Mostra apresenta obras de artista assassinado pela Ditadura Militar


Após quase dois anos de pesquisa, foram identificada cerca de 200 obras de Antonio Benetazzo, morto por agentes da Ditadura Militar, que ficarão disponíveis agora para a visitação do público Uma recente pesquisa sobre as vítimas da repressão na época da Ditadura Militar no Brasil revelou 200 obras de arte do artista plástico Antonio Benetazzo, […]


Após quase dois anos de pesquisa, foram identificada cerca de 200 obras de Antonio Benetazzo, morto por agentes da Ditadura Militar, que ficarão disponíveis agora para a visitação do público

Uma recente pesquisa sobre as vítimas da repressão na época da Ditadura Militar no Brasil revelou 200 obras de arte do artista plástico Antonio Benetazzo, que permanecia como um artista clandestino à época.

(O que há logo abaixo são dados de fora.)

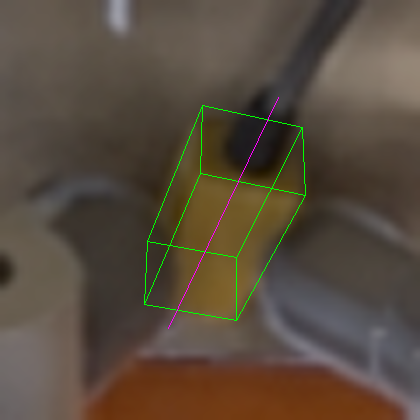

O trabalho será exposto agora em São Paulo, permitindo que a população tenha acesso gratuito à parte das obras.

A mostra ficará em cartaz no Centro Cultural São Paulo, à partir do próximo dia 31 de março. A variedade estilística e os eixos temáticos do autor serão divididos em seis partes, que abrigarão cerca de 90 obras, incluindo os desenhos realizados por volta de 1971, época em que Benetazzo esteve na clandestinidade.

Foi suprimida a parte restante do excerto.